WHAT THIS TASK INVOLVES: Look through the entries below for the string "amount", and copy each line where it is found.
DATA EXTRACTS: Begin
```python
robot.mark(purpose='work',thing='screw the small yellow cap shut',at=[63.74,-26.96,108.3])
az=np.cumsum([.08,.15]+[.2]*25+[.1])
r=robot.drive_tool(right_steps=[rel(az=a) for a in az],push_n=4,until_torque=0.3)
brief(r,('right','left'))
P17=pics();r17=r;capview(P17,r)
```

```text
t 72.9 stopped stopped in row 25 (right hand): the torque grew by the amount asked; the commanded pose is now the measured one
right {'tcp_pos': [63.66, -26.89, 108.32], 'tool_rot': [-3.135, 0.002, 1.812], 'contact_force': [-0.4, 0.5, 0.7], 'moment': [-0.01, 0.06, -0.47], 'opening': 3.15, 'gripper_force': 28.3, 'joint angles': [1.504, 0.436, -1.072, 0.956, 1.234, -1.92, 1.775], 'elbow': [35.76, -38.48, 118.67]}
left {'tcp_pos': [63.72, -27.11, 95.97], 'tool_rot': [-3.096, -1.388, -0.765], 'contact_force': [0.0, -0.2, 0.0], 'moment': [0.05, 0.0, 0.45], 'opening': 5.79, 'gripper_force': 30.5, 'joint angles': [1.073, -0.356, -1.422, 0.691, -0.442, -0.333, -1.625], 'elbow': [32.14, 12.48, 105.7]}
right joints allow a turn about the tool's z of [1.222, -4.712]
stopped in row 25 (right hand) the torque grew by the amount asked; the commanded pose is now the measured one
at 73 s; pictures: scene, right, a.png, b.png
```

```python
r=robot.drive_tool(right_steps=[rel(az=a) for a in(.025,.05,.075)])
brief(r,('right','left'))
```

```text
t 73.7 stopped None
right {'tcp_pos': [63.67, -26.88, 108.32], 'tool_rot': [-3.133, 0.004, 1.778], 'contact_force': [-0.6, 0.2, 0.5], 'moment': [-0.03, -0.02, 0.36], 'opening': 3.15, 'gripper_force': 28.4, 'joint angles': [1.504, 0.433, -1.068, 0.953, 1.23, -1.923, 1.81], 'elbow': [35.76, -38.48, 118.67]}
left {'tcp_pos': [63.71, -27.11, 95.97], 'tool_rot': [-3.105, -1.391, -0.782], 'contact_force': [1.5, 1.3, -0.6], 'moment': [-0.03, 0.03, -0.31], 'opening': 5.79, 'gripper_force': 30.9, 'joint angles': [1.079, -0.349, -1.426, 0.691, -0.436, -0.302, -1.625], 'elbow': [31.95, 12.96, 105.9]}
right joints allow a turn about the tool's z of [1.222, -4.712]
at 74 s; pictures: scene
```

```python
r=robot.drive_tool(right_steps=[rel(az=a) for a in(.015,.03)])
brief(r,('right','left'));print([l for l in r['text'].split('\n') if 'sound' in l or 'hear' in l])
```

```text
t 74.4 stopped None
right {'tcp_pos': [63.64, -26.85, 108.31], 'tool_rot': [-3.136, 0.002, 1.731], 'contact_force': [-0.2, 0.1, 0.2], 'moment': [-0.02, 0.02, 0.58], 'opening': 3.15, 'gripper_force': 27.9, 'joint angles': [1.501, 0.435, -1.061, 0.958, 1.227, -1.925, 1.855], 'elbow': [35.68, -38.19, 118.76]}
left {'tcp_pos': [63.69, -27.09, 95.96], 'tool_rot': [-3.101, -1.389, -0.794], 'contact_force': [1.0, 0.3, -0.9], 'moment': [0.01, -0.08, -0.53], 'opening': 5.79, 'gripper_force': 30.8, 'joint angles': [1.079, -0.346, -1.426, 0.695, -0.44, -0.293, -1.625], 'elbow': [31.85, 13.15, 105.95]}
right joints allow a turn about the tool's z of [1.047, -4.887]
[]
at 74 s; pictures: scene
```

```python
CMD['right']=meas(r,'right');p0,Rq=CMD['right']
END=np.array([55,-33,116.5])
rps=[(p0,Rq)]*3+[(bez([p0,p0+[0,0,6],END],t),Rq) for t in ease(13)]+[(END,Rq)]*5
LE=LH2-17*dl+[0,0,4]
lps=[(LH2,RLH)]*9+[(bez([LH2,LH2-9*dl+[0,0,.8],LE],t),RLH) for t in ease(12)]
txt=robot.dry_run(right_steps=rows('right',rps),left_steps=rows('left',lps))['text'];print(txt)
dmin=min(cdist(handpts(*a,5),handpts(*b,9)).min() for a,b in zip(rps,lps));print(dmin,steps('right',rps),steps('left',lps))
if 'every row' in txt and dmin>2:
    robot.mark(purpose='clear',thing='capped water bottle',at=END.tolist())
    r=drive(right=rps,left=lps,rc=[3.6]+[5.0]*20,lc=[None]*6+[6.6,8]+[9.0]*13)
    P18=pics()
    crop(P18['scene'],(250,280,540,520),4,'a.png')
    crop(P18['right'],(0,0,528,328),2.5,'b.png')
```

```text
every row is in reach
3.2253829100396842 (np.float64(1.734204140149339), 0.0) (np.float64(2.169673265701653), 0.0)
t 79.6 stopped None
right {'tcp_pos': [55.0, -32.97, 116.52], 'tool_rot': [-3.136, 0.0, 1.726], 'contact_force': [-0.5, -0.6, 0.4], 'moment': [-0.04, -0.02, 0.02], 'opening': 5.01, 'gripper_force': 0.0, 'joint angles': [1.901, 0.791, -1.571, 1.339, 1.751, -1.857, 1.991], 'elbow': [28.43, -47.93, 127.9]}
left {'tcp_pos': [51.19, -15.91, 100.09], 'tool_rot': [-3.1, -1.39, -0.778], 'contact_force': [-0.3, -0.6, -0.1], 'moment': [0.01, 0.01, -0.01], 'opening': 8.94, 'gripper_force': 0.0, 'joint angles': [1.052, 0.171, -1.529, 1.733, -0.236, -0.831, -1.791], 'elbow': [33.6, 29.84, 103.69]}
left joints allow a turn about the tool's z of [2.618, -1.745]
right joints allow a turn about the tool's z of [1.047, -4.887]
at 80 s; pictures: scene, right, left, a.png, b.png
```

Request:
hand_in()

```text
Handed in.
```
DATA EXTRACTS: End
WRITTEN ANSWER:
t 72.9 stopped stopped in row 25 (right hand): the torque grew by the amount asked; the commanded pose is now the measured one
stopped in row 25 (right hand) the torque grew by the amount asked; the commanded pose is now the measured one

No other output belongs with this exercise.